One of the most appealing aspects of cloud computing is the promise—in theory at least—that if you’re not happy with a vendor, you can migrate to another with much less pain than with traditional enterprise solution providers. Today, CIOs have an almost bewildering choice of cloud applications and cloud platforms.
This multi-cloud reality opens up greater potential for leveraging on-premises enterprise software with cloud resources.
Gone are the days of waiting for a behemoth ERP vendor to build out a new module or capability – you can’t wait to innovate. The cloud enables choice and agility, giving CIOs and their business partners the ability to take advantage of innovative applications and technologies that provide competitive advantage with very little friction to get started and accelerate time to value.

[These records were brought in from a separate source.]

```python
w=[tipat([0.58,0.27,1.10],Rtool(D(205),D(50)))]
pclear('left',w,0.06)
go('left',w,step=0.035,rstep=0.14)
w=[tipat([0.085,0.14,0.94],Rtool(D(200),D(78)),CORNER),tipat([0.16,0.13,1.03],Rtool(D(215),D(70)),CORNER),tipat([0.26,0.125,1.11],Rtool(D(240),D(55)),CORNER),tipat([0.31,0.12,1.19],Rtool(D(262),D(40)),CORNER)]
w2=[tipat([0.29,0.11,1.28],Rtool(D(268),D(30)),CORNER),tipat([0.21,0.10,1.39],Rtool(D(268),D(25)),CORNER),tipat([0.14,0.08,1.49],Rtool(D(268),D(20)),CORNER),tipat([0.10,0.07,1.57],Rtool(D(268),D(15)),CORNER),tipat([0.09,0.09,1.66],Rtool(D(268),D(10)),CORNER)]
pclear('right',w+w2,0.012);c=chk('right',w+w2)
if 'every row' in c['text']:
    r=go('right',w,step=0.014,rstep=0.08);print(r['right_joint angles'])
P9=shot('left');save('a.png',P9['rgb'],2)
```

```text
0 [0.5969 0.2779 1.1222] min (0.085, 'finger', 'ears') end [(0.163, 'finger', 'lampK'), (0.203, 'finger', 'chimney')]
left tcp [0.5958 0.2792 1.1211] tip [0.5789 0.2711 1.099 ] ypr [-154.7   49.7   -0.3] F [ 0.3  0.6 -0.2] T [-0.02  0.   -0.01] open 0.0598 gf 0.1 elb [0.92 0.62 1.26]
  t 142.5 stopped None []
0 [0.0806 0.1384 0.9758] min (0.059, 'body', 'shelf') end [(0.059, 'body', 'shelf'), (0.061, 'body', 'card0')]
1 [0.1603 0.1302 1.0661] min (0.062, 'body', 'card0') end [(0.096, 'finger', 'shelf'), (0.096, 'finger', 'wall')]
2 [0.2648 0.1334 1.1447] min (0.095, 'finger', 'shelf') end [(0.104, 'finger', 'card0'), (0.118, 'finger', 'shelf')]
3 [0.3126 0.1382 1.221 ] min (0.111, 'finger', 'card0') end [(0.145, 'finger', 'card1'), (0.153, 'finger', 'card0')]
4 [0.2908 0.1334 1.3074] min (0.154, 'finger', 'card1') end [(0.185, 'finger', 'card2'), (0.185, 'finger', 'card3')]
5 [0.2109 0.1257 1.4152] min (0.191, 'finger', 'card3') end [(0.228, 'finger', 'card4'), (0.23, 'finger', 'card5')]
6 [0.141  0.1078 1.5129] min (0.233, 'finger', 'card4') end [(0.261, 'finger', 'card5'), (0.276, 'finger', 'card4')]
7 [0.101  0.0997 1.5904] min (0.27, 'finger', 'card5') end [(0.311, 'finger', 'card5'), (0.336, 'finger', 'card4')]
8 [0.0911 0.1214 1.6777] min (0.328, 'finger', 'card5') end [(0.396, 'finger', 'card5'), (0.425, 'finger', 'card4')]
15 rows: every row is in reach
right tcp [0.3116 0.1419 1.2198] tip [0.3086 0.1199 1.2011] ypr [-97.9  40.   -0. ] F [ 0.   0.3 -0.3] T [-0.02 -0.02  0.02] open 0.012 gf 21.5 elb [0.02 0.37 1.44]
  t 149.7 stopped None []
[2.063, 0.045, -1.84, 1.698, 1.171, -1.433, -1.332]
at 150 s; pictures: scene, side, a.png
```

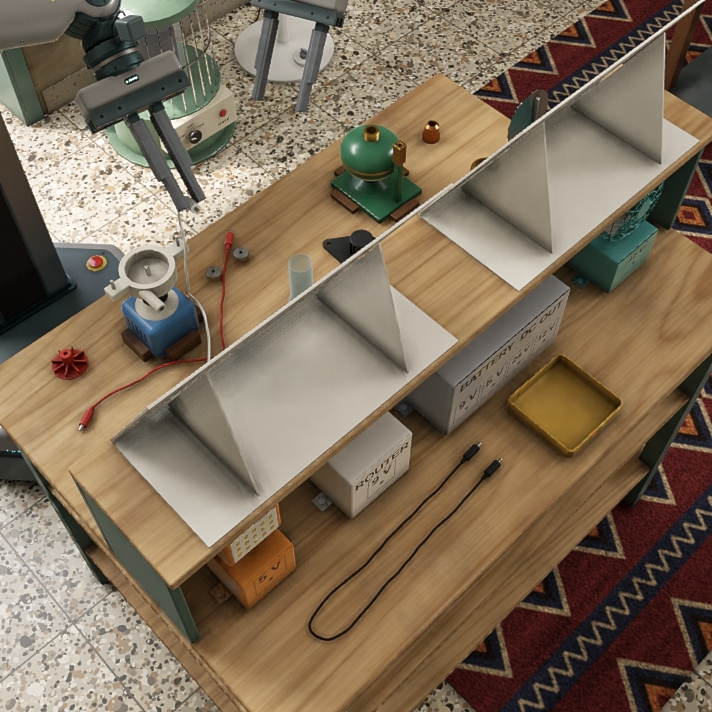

According to RightScale’s 2017 State of the Cloud survey, the average enterprise is using or experimenting with applications in 3.6 public clouds and 4.4 private clouds. The survey indicates that 79% of workloads run in the cloud, almost evenly split between public and private cloud environments. But, as RightScale points out, those private cloud applications may include workloads running in existing virtualized environments or bare-metal environments that have been “cloudified.”
It’s also likely that cloud has been deployed somewhat opportunistically—maybe even haphazardly—to deal with particular needs. Or even as undercover “Shadow IT” projects outside the purview of central IT. Many would argue that Shadow IT simply reflects business needs to move faster than IT is willing or capable of doing.
But while there are options galore in terms for finding the right applications to meet virtually any need, the major cloud platform providers would just as soon like to lock you into long-term commitments.
Amazon Web Services (AWS), the largest public cloud vendor, is aiming to lock in its partners who deal directly with end-customers. At AWS re:Invent last November, AWS CEO Andy Jassy reportedly urged partners to stop hedging and go all-in with AWS. “The reality is, we are going to direct business to our partners who are committed and who really understand the platform because our customers want partners who understand the details of our platform,” Jassy said, according to a ZDNet report.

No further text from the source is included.